La situation est différente lorsqu’une autorité de supervision étrangère sollicite directement des informations ou des documents issus des travaux d’un commissaire aux comptes français.
La coopération internationale en matière de supervision de l’audit relève principalement de la H2A, dans les conditions prévues par le Code de commerce et, le cas échéant, par les accords conclus avec les autorités homologues étrangères.
Une demande adressée directement par un régulateur étranger ne constitue donc pas automatiquement une autorisation de transmettre les informations sollicitées.
Avant toute communication, plusieurs éléments doivent être vérifiés : la qualité du demandeur, la base juridique invoquée, le cadre de coopération applicable, la nature des informations demandées et la finalité poursuivie.
Selon les circonstances, la loi du 26 juillet 1968, parfois appelée « loi de blocage », peut également devoir être prise en compte lorsqu’il est demandé de communiquer à l’étranger certains documents ou renseignements d’ordre économique, commercial, industriel, financier ou technique.
La présence d’une autorité étrangère parmi les destinataires ne dispense donc pas le commissaire aux comptes d’une analyse juridique préalable.

 

b.
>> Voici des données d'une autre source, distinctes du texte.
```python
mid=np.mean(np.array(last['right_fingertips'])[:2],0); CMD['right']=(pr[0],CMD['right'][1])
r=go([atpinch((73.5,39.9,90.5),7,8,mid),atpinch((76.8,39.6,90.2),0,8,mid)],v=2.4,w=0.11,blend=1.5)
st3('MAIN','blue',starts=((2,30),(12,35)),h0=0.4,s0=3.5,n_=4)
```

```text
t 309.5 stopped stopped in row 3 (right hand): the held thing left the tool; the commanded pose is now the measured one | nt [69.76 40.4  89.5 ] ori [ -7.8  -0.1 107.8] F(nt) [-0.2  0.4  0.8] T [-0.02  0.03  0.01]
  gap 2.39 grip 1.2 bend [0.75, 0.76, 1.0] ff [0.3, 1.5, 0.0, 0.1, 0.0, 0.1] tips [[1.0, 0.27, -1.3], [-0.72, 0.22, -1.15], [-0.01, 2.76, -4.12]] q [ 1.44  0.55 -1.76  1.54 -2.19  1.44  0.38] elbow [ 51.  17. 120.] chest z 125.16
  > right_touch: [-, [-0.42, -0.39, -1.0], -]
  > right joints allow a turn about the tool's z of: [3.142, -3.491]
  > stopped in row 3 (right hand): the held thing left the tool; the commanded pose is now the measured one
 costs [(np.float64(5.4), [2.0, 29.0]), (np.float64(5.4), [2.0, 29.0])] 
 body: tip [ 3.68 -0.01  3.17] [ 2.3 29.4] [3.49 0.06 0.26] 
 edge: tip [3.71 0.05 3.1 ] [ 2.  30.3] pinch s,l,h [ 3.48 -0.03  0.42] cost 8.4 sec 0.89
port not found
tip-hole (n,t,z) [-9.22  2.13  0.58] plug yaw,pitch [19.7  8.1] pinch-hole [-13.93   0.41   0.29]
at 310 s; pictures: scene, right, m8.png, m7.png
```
Toute transmission autorisée doit rester limitée et sécurisée

Même lorsqu’une communication vers l’étranger est juridiquement autorisée, elle doit rester proportionnée à sa finalité.
Seules les informations nécessaires à l’objectif poursuivi doivent être transmises : l’autorisation d’échanger certaines données ne permet pas, par principe, de communiquer l’ensemble du dossier d’audit.
Le commissaire aux comptes doit également préserver la confidentialité et l’intégrité des informations transmises. Selon leur sensibilité, cela peut notamment impliquer l’utilisation de canaux sécurisés, de dispositifs de chiffrement, de droits d’accès limités ou de mécanismes assurant la traçabilité des échanges.
Une vigilance supplémentaire s’impose lorsque les documents comportent des données à caractère personnel. Leur transfert doit alors respecter les règles relatives à la protection des données, notamment celles issues du RGPD, ainsi que les éventuelles exigences applicables aux transferts vers certains pays tiers.
Ainsi, l’existence d’une base juridique autorisant l’échange ne dispense jamais d’en maîtriser les modalités concrètes : destinataire, périmètre des informations transmises, canal utilisé et traçabilité de la transmission.

 

Dans un groupe international, la question n’est donc pas seulement de savoir si une information peut circuler, mais dans quel cadre, vers quel destinataire, pour quelle finalité et selon quelles modalités.
Pour le commissaire aux comptes, l’enjeu consiste à concilier les nécessités de l’audit de groupe avec les exigences de secret professionnel, de souveraineté et de protection des données. Toute demande de transmission transfrontalière doit ainsi faire l’objet d’une analyse préalable de sa base juridique, de son périmètre et des modalités de communication appropriées.